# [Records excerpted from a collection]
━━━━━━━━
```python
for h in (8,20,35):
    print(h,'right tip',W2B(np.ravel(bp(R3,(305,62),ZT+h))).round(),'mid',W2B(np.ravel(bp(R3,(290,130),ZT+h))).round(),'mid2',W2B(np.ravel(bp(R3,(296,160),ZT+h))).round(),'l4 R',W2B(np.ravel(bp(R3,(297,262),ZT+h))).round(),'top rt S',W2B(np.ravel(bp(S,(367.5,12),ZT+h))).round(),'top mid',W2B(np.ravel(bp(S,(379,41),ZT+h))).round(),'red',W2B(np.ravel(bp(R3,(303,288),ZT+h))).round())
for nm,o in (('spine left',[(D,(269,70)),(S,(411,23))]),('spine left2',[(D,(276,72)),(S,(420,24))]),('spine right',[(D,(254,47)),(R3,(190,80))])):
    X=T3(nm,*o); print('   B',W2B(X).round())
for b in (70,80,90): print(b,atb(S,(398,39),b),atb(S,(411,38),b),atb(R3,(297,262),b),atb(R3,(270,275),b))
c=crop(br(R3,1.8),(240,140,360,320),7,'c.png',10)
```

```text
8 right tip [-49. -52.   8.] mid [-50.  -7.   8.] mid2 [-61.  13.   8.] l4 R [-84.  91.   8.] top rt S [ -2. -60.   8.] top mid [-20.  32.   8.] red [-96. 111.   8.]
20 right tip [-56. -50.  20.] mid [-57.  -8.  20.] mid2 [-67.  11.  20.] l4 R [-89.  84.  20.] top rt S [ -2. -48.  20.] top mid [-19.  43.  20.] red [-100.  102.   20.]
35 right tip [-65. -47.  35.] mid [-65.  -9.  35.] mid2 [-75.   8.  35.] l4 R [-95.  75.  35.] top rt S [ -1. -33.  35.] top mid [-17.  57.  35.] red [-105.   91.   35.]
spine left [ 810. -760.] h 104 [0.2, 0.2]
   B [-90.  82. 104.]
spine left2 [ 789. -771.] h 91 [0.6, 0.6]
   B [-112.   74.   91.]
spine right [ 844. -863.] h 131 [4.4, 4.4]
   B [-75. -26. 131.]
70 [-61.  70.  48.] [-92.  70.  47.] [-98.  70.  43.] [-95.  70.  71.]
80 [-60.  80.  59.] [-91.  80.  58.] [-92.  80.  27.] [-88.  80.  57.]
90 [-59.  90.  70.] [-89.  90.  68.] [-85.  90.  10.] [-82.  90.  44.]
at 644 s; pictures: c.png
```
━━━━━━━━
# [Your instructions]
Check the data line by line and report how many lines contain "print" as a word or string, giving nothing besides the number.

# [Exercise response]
3